Liberals are always concerned about making sure that every one can vote at least once. (if not more)  Yet they insist that to get a job, people be forced to pay up to 85% of Union dues even if they do not belong to the union.  What is their rationale for supporting this extortion?

CS Monitor Wisc RTW

Especially in the Public Sector where more work rules/restrictions, higher than market employment compensation, staffing constraints and the Union costs require taxes to be raised on all American citizens.  Also the tendency of Unions to protect and over pay senior workers tends to ensure that the perfomance / cost balance is not optimized. (ie higher than necessary cost / lower than the possible quality)

Thoughts?

51 comments:

jerrye92002 said...

I personally think that more senior employees SHOULD be paid more, considering experience as one component of merit and merit pay increases. The problem with union rules is that seniority is the ONLY thing that matters in the pay scale.

I think right to work is just that. AND I think the "impact" on workers is minimal since the unions long ago outlived their usefulness; how else to explain the dwindling percentage of workers in unions today. BUT the effect on the politicians who are addicted and beholden to union money, that might be quite a different story.

John said...

"how else to explain the dwindling percentage of workers in unions today"

My peers and I were just comparing notes regarding how much waste silly Union personnel actions have cost the companies we have worked at or visited.

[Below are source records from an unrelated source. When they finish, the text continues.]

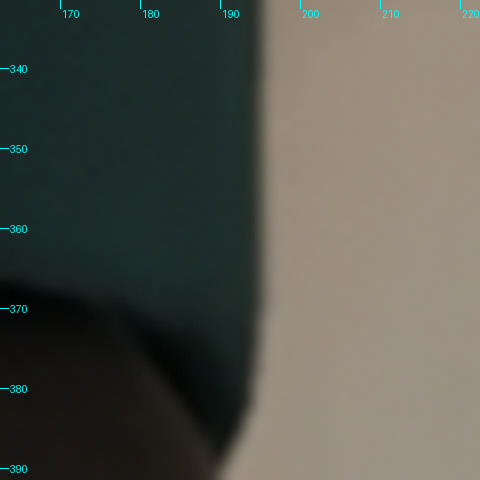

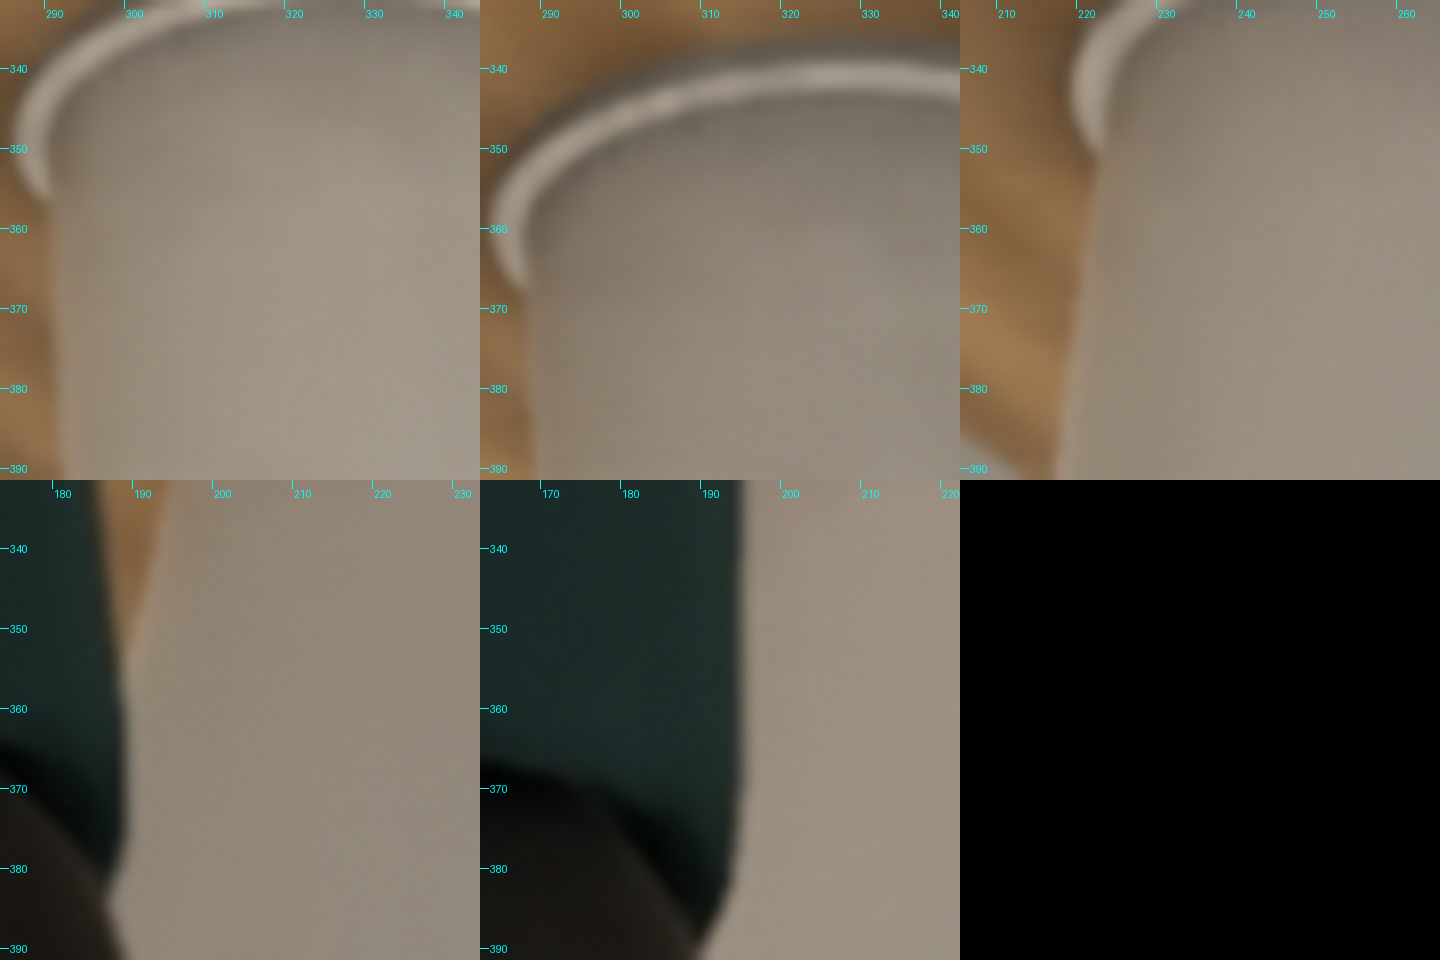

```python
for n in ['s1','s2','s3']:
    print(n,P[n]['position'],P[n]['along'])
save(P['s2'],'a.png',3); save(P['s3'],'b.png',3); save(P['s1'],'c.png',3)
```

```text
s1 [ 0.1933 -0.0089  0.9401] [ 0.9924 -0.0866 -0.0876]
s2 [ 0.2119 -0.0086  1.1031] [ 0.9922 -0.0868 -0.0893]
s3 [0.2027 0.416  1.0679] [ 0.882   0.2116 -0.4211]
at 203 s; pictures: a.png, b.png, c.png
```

- A truck that was not unloaded for 6 hours because the Union warehouse guys would not let a non-union driver pull up to the dock. Then when management demanded it be backed up to the dock, they made my peer unload it by hand as they pulled up chairs and watched. Then the next day they filed a greivence on him.

- The Union Mechanic who was working for me who went into the Warehouse to get a part on a Saturday. Which triggered a grievance and one of the Warehouse Union personnel to get paid for 8 hours of work.

Unions drove many companies into bankruptcy, no wonder there are fewer people in Unions. The jobs went away when the Union personnel made the companies uncompetitive.

John said...

And no I do not deny that Bad Management, and other factors did not help...

Laurie said...

if someone doesn't want to join a union why don't they just work for a non union employer. If they want to be in a union choose an employer with unions. It seems to me right to work is just trying to break up unions, but I don't know much about it. I do think the demise of unions has contributed to the stagnat wages of the last 10-20 years.

jerrye92002 said...

Laurie, if a person doesn't want to belong to a union, why do they have to join a union just to take the job they want with the employer willing to hire them? Why must they be paid what the union says they must be paid, rather than a wage negotiated with the employer directly?

Sure, unions had a place when working conditions were often fatal and wages were seriously sub-par, but then we started paying "union leaders" whose position required an adversarial stance with management but did not lose a thing when they called a strike! For example, I worked at one plant where the leaders held the union out on strike for three months and eventually won the 5 cents/hour they had originally been offered. Do you think those workers EVER broke even on that deal?

And permit me to disagree. I think the stagnation of wages is caused by two things: union rules that prevent productivity-enhancing capital investments and modernization, and previous union "wins" making their companies uncompetitive and unable to offer more (and often must offer less). Another story: A plant I worked at was going to become the "plant of the future" that would triple output with the same workers, through new work structures and automation. The union was promised nobody would lose their job and some new people would be hired, but the union rules would have to be changed to allow workers to "float" between multiple work stations and functions. The union refused, and the "plant of the future" went to a non-union plant in Georgia. 1500 people lost their jobs as all production was transferred. Modern unions exist only because of coercion and force. It is rare that anybody would choose to join.

John said...

Since the government has the ability to keep raising taxes to pay for the Union generated inefficiencies and ineffectiveness.

And since many many public services are monopolistic or near monopolistic and customers can not reasonably go elsewhere when dissatisfied with quality and/or performance. Especially the poor folk...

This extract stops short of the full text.